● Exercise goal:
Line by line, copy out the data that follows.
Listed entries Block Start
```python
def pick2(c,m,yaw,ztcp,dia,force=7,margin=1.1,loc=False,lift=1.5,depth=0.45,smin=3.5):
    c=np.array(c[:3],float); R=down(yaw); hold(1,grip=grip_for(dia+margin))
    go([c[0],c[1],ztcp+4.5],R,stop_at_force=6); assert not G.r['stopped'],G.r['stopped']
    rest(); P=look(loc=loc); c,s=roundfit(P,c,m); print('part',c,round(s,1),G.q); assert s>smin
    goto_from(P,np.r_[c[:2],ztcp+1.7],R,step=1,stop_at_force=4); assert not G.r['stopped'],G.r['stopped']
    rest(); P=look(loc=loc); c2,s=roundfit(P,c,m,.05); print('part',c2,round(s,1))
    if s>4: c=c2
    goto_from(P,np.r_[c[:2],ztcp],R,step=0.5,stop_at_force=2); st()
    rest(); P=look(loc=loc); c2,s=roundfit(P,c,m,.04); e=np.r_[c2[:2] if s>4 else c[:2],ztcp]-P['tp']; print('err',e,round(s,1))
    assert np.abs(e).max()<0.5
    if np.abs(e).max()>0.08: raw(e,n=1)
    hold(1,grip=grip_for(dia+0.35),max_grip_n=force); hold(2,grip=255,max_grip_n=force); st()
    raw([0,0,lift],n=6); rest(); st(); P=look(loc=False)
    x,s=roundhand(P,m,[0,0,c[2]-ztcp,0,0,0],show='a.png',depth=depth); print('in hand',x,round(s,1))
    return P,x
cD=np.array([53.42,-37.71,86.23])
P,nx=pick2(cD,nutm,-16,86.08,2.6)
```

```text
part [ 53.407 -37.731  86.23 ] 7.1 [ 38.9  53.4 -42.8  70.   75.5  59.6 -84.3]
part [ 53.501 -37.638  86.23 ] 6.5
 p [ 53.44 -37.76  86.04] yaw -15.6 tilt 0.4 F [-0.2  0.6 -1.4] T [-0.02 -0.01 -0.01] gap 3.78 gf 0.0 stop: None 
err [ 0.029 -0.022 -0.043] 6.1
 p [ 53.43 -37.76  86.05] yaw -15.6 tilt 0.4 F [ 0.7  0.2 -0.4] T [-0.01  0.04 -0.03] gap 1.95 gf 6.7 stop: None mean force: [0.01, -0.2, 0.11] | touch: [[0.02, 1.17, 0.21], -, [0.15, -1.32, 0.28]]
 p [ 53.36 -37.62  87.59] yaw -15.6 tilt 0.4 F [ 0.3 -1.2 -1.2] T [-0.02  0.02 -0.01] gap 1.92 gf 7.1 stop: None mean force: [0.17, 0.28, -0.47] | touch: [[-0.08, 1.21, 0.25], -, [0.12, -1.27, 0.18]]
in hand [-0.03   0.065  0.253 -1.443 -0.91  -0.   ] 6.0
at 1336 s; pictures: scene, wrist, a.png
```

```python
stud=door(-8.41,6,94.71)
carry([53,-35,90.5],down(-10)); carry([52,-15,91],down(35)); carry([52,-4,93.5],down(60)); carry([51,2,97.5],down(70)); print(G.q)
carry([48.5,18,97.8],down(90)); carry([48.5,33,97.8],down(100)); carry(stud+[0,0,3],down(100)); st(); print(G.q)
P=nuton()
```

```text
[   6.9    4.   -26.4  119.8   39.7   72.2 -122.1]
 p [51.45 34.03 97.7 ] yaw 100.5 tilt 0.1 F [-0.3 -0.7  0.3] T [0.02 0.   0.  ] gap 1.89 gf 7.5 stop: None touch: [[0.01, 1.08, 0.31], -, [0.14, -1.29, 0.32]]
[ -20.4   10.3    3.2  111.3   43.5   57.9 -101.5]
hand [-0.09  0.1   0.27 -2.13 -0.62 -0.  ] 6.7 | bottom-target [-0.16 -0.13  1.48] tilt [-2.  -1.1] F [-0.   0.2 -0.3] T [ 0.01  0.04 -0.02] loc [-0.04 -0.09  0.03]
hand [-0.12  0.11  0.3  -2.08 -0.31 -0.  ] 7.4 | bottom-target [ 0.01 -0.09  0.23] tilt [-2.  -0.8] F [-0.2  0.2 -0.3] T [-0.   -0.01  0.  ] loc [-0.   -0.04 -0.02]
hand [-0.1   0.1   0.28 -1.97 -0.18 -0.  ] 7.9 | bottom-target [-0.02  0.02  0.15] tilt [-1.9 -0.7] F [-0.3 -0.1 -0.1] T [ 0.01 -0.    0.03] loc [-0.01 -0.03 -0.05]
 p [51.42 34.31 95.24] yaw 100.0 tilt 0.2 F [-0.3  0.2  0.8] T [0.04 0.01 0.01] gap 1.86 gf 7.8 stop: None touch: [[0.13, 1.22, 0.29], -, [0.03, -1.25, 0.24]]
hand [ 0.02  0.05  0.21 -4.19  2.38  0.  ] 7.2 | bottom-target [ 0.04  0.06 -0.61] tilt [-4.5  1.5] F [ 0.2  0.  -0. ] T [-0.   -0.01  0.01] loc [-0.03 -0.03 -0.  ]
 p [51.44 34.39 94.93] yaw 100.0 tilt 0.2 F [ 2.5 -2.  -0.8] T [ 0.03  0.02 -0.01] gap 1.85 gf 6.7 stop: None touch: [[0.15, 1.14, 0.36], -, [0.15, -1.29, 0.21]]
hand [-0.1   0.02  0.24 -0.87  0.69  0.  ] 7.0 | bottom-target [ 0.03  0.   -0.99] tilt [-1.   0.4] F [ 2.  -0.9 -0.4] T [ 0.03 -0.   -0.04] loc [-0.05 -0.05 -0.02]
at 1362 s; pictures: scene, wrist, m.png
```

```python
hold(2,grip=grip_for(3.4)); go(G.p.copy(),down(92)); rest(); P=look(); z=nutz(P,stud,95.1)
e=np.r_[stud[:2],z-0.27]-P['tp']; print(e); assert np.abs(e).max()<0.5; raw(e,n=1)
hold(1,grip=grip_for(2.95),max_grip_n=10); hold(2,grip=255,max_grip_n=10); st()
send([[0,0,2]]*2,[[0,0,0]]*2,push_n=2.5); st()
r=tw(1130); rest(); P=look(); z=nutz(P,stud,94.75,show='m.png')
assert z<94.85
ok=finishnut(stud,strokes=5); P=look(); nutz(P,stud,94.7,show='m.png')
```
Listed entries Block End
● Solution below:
```python
def pick2(c,m,yaw,ztcp,dia,force=7,margin=1.1,loc=False,lift=1.5,depth=0.45,smin=3.5):
    c=np.array(c[:3],float); R=down(yaw); hold(1,grip=grip_for(dia+margin))
    go([c[0],c[1],ztcp+4.5],R,stop_at_force=6); assert not G.r['stopped'],G.r['stopped']
    rest(); P=look(loc=loc); c,s=roundfit(P,c,m); print('part',c,round(s,1),G.q); assert s>smin
    goto_from(P,np.r_[c[:2],ztcp+1.7],R,step=1,stop_at_force=4); assert not G.r['stopped'],G.r['stopped']
    rest(); P=look(loc=loc); c2,s=roundfit(P,c,m,.05); print('part',c2,round(s,1))
    if s>4: c=c2
    goto_from(P,np.r_[c[:2],ztcp],R,step=0.5,stop_at_force=2); st()
    rest(); P=look(loc=loc); c2,s=roundfit(P,c,m,.04); e=np.r_[c2[:2] if s>4 else c[:2],ztcp]-P['tp']; print('err',e,round(s,1))
    assert np.abs(e).max()<0.5
    if np.abs(e).max()>0.08: raw(e,n=1)
    hold(1,grip=grip_for(dia+0.35),max_grip_n=force); hold(2,grip=255,max_grip_n=force); st()
    raw([0,0,lift],n=6); rest(); st(); P=look(loc=False)
    x,s=roundhand(P,m,[0,0,c[2]-ztcp,0,0,0],show='a.png',depth=depth); print('in hand',x,round(s,1))
    return P,x
cD=np.array([53.42,-37.71,86.23])
P,nx=pick2(cD,nutm,-16,86.08,2.6)
```

```text
part [ 53.407 -37.731  86.23 ] 7.1 [ 38.9  53.4 -42.8  70.   75.5  59.6 -84.3]
part [ 53.501 -37.638  86.23 ] 6.5
 p [ 53.44 -37.76  86.04] yaw -15.6 tilt 0.4 F [-0.2  0.6 -1.4] T [-0.02 -0.01 -0.01] gap 3.78 gf 0.0 stop: None 
err [ 0.029 -0.022 -0.043] 6.1
 p [ 53.43 -37.76  86.05] yaw -15.6 tilt 0.4 F [ 0.7  0.2 -0.4] T [-0.01  0.04 -0.03] gap 1.95 gf 6.7 stop: None mean force: [0.01, -0.2, 0.11] | touch: [[0.02, 1.17, 0.21], -, [0.15, -1.32, 0.28]]
 p [ 53.36 -37.62  87.59] yaw -15.6 tilt 0.4 F [ 0.3 -1.2 -1.2] T [-0.02  0.02 -0.01] gap 1.92 gf 7.1 stop: None mean force: [0.17, 0.28, -0.47] | touch: [[-0.08, 1.21, 0.25], -, [0.12, -1.27, 0.18]]
in hand [-0.03   0.065  0.253 -1.443 -0.91  -0.   ] 6.0
at 1336 s; pictures: scene, wrist, a.png
```

```python
stud=door(-8.41,6,94.71)
carry([53,-35,90.5],down(-10)); carry([52,-15,91],down(35)); carry([52,-4,93.5],down(60)); carry([51,2,97.5],down(70)); print(G.q)
carry([48.5,18,97.8],down(90)); carry([48.5,33,97.8],down(100)); carry(stud+[0,0,3],down(100)); st(); print(G.q)
P=nuton()
```

```text
[   6.9    4.   -26.4  119.8   39.7   72.2 -122.1]
 p [51.45 34.03 97.7 ] yaw 100.5 tilt 0.1 F [-0.3 -0.7  0.3] T [0.02 0.   0.  ] gap 1.89 gf 7.5 stop: None touch: [[0.01, 1.08, 0.31], -, [0.14, -1.29, 0.32]]
[ -20.4   10.3    3.2  111.3   43.5   57.9 -101.5]
hand [-0.09  0.1   0.27 -2.13 -0.62 -0.  ] 6.7 | bottom-target [-0.16 -0.13  1.48] tilt [-2.  -1.1] F [-0.   0.2 -0.3] T [ 0.01  0.04 -0.02] loc [-0.04 -0.09  0.03]
hand [-0.12  0.11  0.3  -2.08 -0.31 -0.  ] 7.4 | bottom-target [ 0.01 -0.09  0.23] tilt [-2.  -0.8] F [-0.2  0.2 -0.3] T [-0.   -0.01  0.  ] loc [-0.   -0.04 -0.02]
hand [-0.1   0.1   0.28 -1.97 -0.18 -0.  ] 7.9 | bottom-target [-0.02  0.02  0.15] tilt [-1.9 -0.7] F [-0.3 -0.1 -0.1] T [ 0.01 -0.    0.03] loc [-0.01 -0.03 -0.05]
 p [51.42 34.31 95.24] yaw 100.0 tilt 0.2 F [-0.3  0.2  0.8] T [0.04 0.01 0.01] gap 1.86 gf 7.8 stop: None touch: [[0.13, 1.22, 0.29], -, [0.03, -1.25, 0.24]]
hand [ 0.02  0.05  0.21 -4.19  2.38  0.  ] 7.2 | bottom-target [ 0.04  0.06 -0.61] tilt [-4.5  1.5] F [ 0.2  0.  -0. ] T [-0.   -0.01  0.01] loc [-0.03 -0.03 -0.  ]
 p [51.44 34.39 94.93] yaw 100.0 tilt 0.2 F [ 2.5 -2.  -0.8] T [ 0.03  0.02 -0.01] gap 1.85 gf 6.7 stop: None touch: [[0.15, 1.14, 0.36], -, [0.15, -1.29, 0.21]]
hand [-0.1   0.02  0.24 -0.87  0.69  0.  ] 7.0 | bottom-target [ 0.03  0.   -0.99] tilt [-1.   0.4] F [ 2.  -0.9 -0.4] T [ 0.03 -0.   -0.04] loc [-0.05 -0.05 -0.02]
at 1362 s; pictures: scene, wrist, m.png
```

```python
hold(2,grip=grip_for(3.4)); go(G.p.copy(),down(92)); rest(); P=look(); z=nutz(P,stud,95.1)
e=np.r_[stud[:2],z-0.27]-P['tp']; print(e); assert np.abs(e).max()<0.5; raw(e,n=1)
hold(1,grip=grip_for(2.95),max_grip_n=10); hold(2,grip=255,max_grip_n=10); st()
send([[0,0,2]]*2,[[0,0,0]]*2,push_n=2.5); st()
r=tw(1130); rest(); P=look(); z=nutz(P,stud,94.75,show='m.png')
assert z<94.85
ok=finishnut(stud,strokes=5); P=look(); nutz(P,stud,94.7,show='m.png')
```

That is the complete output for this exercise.